EVIDENCE FOR THYROIDAL SECRETION OF 3,3'',5''-TRIIODOTHYRONINE IN MAN AND ITS CONTROL BY TSH

Thyroidal secretion of 3,3',5'-triiodothyronine (reverse T3, rT3) and its control by TSH was assessed by measuring (1) arterio-venous hormone gradients in patients undergoing surgery, (2) changes of hormone concentrations after induction of anaesthesia, and (3) changes induced by TRH administration.

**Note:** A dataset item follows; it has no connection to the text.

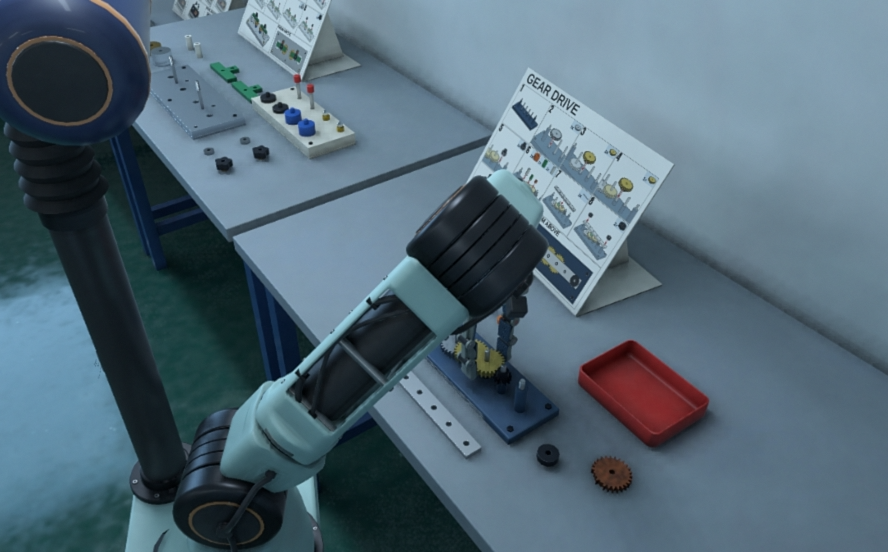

In ten patients in whom thyroid activity was under TSH control (parathyroidectomy and non-toxic goitre) increased thyroid vein/carotid artery ratios (TV/CA) for rT3 (mean TV/CA ratio 2.53) were found when compared to six patients with non-toxic goitre on suppressive doses of T4 (mean TV/CA ratio, 1.27) (P less than 0.05). The mean calculated operative secretion rate of rT3 was 12.5 microgram/day but only 2.4 microgram/day in patients receiving T4. In thirteen patients undergoing elective surgery induction of anaesthesia significantly increased rT3 levels. In nine euthyroid adults intravenous TRH (200 microgram) increased peripheral venous rT3 levels between 3 h (P less than 0.005) and 8 h (P less than 0.05) after the injection. It is concluded that significant amounts of rT3 are secreted by the thyroid gland at operation and this is, in part, under TSH control.